Uzman herhangi bir reaksiyon gözlemlemeyi başardığı taktirde yeni hedefi bu reaksiyonu korumak olmalıdır. Öte yandan hasta bu uyarana alışmamalıdır. Dış uyarana devamlı olarak reaksiyon göstermeleri önemlidir. Alışkanlık, tepkinin yoğunluğunu zayıfladığı anlamına gelir.
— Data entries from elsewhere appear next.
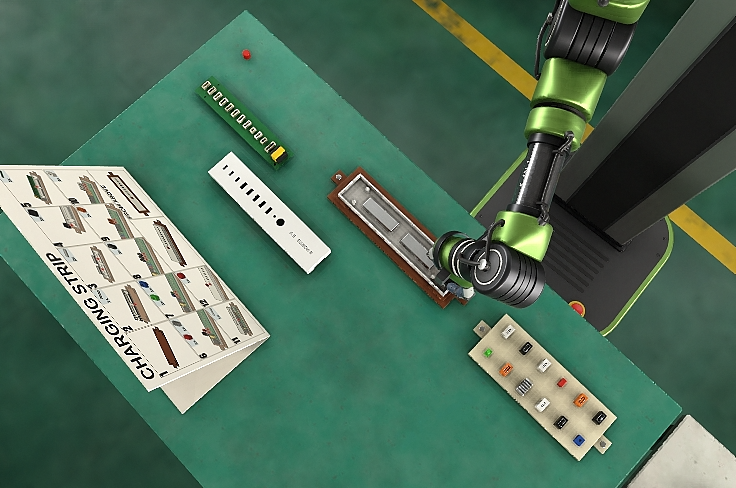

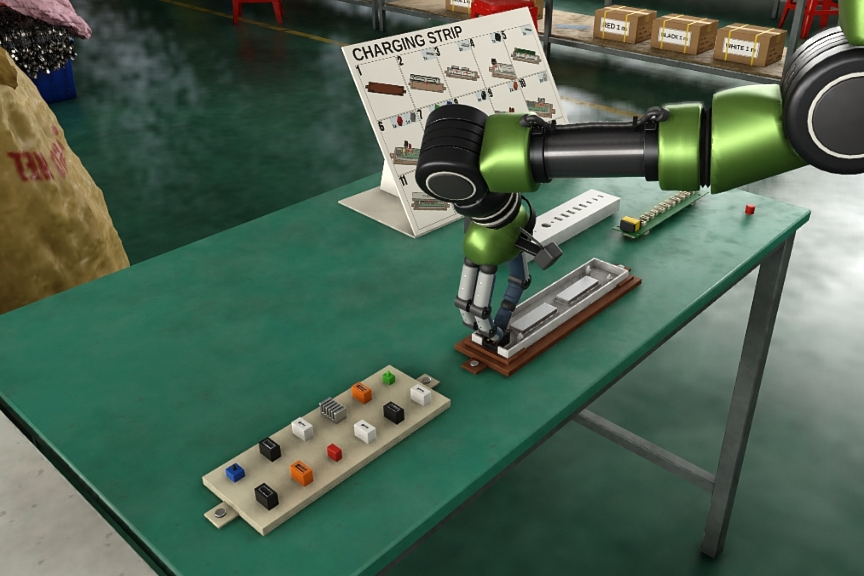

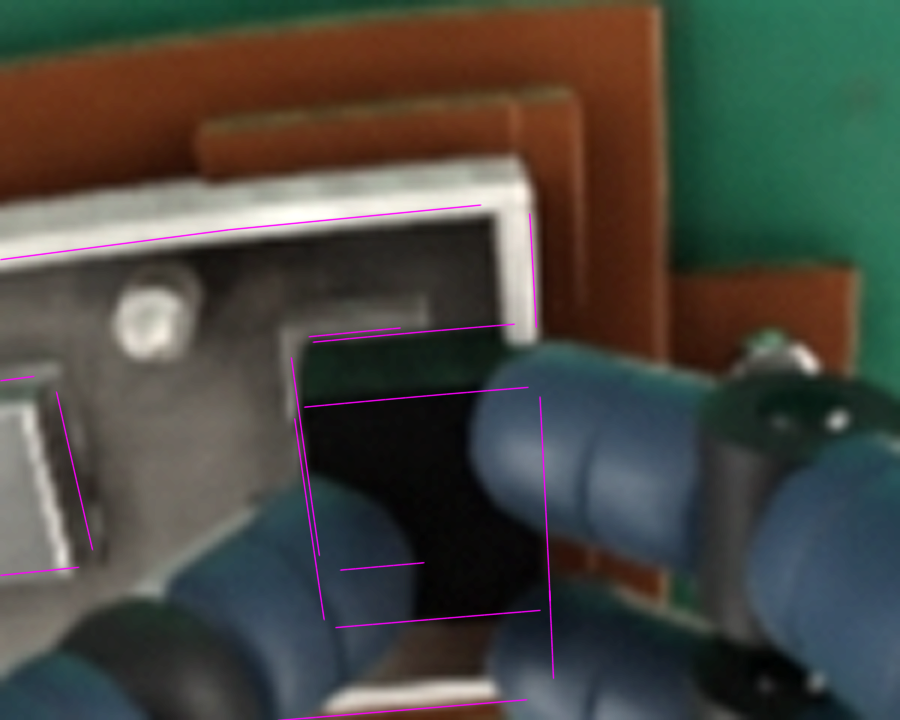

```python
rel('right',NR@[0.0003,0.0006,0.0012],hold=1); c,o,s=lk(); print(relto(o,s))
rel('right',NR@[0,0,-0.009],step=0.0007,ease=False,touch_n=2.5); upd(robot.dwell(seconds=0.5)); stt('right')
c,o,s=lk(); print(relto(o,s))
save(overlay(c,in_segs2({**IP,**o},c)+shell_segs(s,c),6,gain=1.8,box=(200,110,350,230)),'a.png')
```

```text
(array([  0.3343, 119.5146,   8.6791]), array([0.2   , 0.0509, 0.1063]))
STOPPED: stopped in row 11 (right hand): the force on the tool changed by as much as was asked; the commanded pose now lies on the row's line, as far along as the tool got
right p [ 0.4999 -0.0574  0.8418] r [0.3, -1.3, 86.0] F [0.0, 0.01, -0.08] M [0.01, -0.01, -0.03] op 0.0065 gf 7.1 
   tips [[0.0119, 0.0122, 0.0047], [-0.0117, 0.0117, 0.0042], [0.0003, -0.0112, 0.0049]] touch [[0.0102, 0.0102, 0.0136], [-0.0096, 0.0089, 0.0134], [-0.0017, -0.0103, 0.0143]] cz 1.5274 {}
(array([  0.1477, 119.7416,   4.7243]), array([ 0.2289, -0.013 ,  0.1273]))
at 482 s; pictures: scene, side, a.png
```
Beyindeki aktivasyonun belirtisi olduğu için ise bu reaksiyonların devam etmesi ve güçlenmesi istenir.
Aşina olunan veya duygusal bağ bulunan şeyleri kullanmak daha yararlıdır
Muhtemelen hastalanan birinin yakınlarının hastaneye gidip hastanın yanına oturduğunu, en sevdikleri şarkıyı ona söylediklerini veya en sevdikleri keki ya da çocukluklarından beri en sevdikleri oyuncak hayvanlarını getirdiklerini duymuşsunuzdur.
Bu tip hastanın daha önceden bağının bulunduğu şeyleri kullanmak çok önemli etkiye sahip olabilir. Eğer hasta bunlardan birine tepki gösterirse avının pelinden koşan bir aslan gibi davranılmalıdır. Hastadan herhangi bir yanıt alabilmek için uzman tüm ihtimalleri değerlendirmeli ve her işareti takip etmelidir. Böylece hasta belirli bir gelişme ritmine girebilir.
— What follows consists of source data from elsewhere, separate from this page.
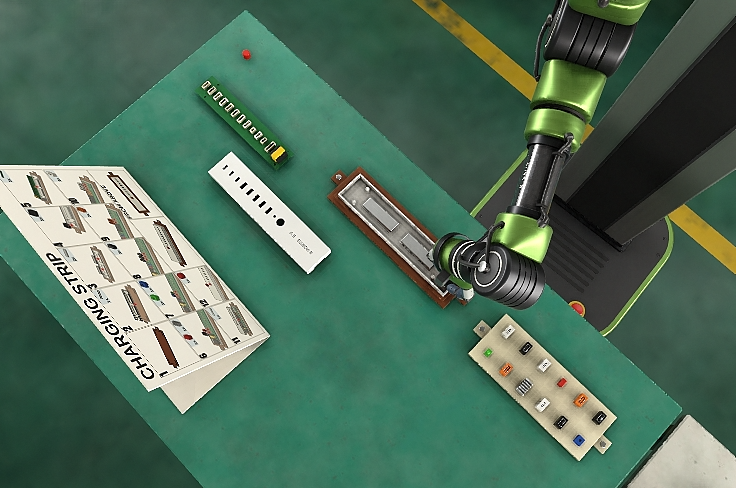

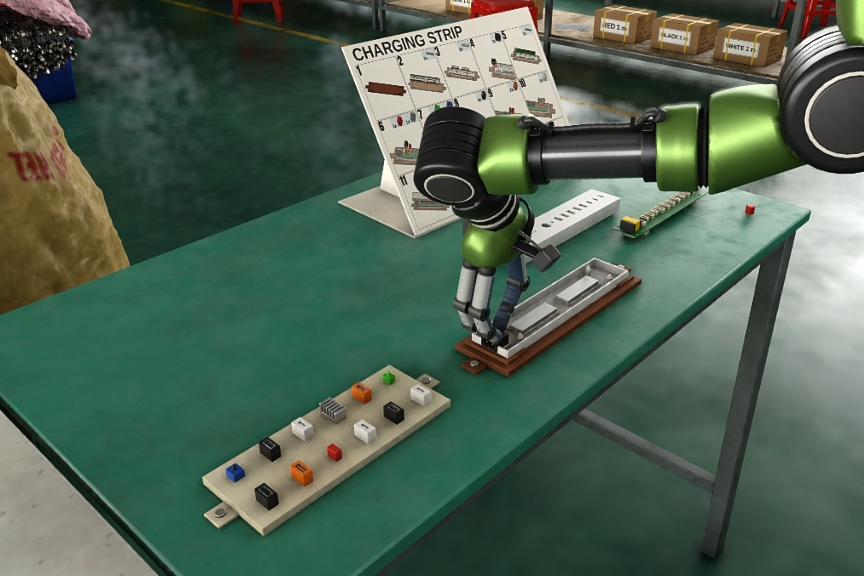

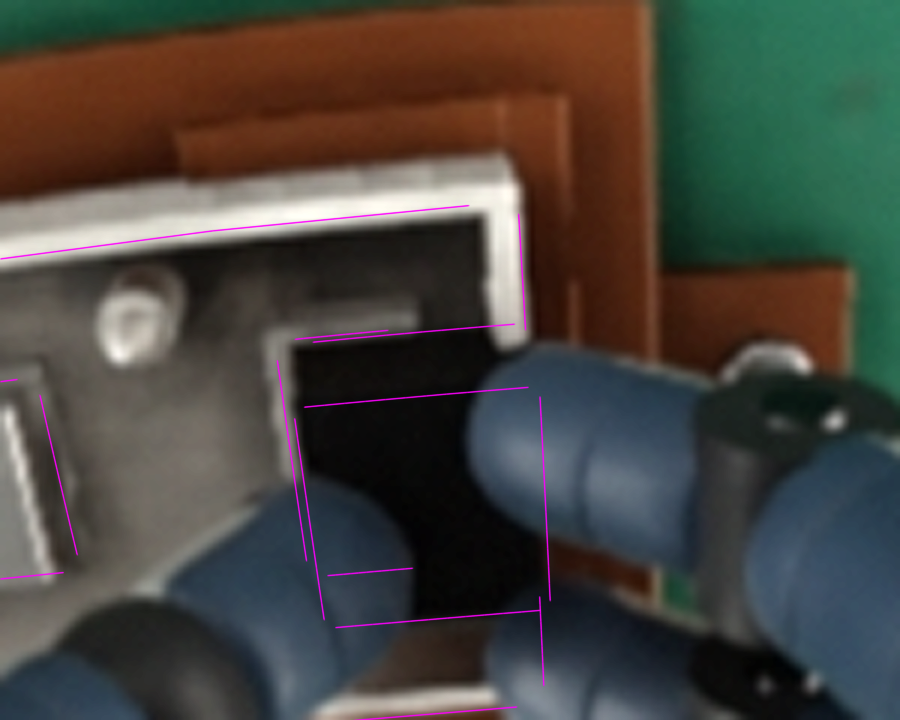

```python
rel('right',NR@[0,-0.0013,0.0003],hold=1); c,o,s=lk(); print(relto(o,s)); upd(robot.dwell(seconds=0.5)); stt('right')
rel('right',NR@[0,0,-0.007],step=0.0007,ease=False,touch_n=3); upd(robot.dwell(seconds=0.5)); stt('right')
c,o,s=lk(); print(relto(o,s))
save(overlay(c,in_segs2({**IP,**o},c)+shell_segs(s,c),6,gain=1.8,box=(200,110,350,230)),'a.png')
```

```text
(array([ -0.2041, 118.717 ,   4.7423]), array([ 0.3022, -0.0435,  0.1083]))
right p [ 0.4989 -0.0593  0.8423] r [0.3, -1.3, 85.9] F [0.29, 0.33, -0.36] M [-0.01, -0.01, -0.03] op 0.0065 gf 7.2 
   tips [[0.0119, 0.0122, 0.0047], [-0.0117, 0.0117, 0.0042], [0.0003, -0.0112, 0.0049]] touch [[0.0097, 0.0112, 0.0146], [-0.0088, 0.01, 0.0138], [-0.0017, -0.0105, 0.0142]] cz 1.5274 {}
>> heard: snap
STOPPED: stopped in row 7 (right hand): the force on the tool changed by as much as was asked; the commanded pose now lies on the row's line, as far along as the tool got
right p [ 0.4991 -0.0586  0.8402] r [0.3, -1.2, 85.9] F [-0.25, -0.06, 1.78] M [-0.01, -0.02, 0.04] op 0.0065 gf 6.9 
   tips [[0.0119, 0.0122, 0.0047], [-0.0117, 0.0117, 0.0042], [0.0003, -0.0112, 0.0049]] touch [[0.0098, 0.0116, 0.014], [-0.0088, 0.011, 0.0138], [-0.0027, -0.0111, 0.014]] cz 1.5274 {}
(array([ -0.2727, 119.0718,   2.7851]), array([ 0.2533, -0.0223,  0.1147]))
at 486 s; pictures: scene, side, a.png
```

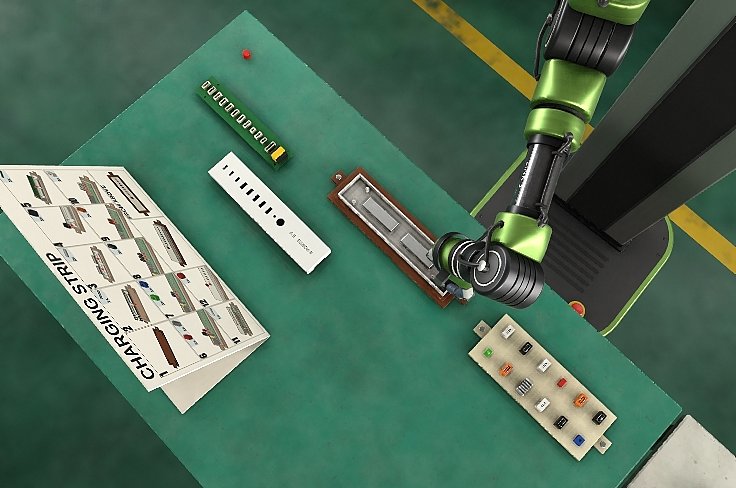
Komadaki insanlarla ilgilenmek zordur çünkü her gün meydana gelen değişiklikler oldukça küçük ve fark edilmesi zor hareketlerdir. Neyse ki nöroplasti sayesinde hazırlanan zeminler bunu kolaylaştırıyor. Sonuç olarak tüm hastalara ve elbette komadaki hastaların yakınlarına, sabırlı davrandıkları sürece sonuç elde edebileceklerine inanmaları gerektiğini söylemek istiyoruz.
Bu metin yalnızca bilgilendirme amaçlı sunulmuştur ve bir profesyonelle görüşmeyi yerine geçmez. Şüpheleriniz varsa, uzmanınıza danışın.